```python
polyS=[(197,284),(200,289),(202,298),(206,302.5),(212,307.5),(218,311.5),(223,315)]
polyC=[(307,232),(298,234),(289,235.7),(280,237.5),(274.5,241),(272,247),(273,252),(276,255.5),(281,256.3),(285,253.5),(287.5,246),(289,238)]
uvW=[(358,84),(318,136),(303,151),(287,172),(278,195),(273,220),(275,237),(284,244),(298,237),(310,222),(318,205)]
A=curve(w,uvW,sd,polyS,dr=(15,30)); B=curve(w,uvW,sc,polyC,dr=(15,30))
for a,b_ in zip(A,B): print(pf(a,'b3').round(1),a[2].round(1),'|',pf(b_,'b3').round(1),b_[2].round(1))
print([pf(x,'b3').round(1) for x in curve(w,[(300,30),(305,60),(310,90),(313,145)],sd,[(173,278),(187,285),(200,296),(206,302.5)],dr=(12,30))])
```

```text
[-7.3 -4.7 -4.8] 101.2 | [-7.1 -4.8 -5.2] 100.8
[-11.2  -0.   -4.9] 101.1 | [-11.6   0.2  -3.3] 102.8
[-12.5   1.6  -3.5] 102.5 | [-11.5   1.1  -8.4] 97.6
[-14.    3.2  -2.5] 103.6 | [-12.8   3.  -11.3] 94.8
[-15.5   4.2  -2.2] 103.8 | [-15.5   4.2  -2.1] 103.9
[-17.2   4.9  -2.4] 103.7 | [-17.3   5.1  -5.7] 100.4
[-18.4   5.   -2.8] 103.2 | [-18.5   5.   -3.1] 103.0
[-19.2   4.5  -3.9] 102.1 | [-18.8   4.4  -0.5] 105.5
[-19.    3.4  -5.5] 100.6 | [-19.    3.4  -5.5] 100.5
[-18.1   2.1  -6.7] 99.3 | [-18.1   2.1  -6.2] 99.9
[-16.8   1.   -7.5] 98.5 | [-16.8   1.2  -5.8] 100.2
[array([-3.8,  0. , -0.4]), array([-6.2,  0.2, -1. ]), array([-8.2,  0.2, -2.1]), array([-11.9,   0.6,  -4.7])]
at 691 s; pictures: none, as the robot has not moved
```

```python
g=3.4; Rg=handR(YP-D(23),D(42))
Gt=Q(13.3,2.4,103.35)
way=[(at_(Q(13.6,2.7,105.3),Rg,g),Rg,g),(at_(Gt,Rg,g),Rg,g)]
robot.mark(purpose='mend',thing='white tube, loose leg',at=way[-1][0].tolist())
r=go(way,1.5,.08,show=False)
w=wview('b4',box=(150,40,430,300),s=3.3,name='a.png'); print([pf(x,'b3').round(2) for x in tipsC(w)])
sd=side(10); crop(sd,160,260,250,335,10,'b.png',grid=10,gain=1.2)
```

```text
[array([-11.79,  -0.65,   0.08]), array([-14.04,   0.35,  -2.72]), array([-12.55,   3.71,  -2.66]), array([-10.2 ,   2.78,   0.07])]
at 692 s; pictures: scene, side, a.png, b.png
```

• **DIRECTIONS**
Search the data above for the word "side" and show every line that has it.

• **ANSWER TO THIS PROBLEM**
sd=side(10); crop(sd,160,260,250,335,10,'b.png',grid=10,gain=1.2)
at 692 s; pictures: scene, side, a.png, b.png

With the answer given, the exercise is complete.